During the coronavirus crisis, there has been a lot of lamentation about people having to keep their distance from others they meet in supermarkets, playgrounds or on the streets. Unfortunately, the easiest way to avoid people is currently blocked. This means traveling, which must be avoided as long as no hotels are open and the hospitality industry has to get back on its feet.
Travel is one of the great pleasures of human beings, as everyone knows for themselves and can be historically proven by the fact that with the advent of the railroad, "Europe was in a state of permanent movement", as the Scottish "Edinburgh Review" noted around 1860, when for the first time not only all capital cities but also smaller towns could be reached by rail. As a result, not only did tourists arrive en masse, which even Theodor Fontane complained about - "The whole world travels these days". It also gave rise to the tourism industry, which led to crowds of people being dragged to so-called sights and staring at their guidebooks, just as they do today with their iPhones.
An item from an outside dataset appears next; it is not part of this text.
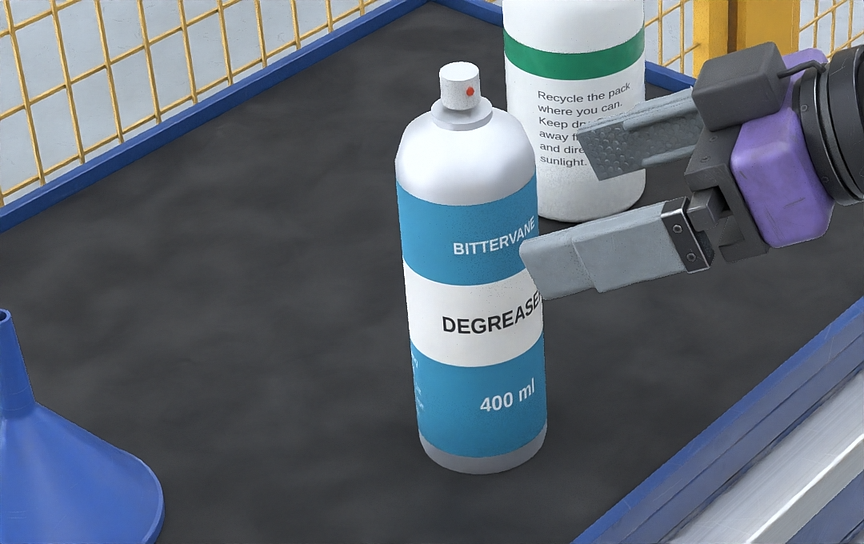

Fontane found this behavior "idiotic", especially when tourists had "doing Europe" on their itinerary and only ticked off what their brochures listed. However, this view of human culture can and must be supplemented by the fact that in the years of the first mass travels, the first pioneers of a new science emerged, which was called anthropology and which was not just about what a person is, but about how everyone becomes the special person that he or she is. The first anthropologists traveled the world and visited foreign peoples, for example in Polynesia, in order to use their field research to overcome the old philosophical conviction of an unchanging type that can be seen in a person and to show the opposite, namely that members of the Homo sapiens species have a fluid and adaptable culture and can form throughout their lives. This is why they started traveling as soon as the technical possibilities were available. Humans can have the goal of finding themselves. But obviously they don't get there. That's not a bad thing. On the contrary. It is man's good fortune.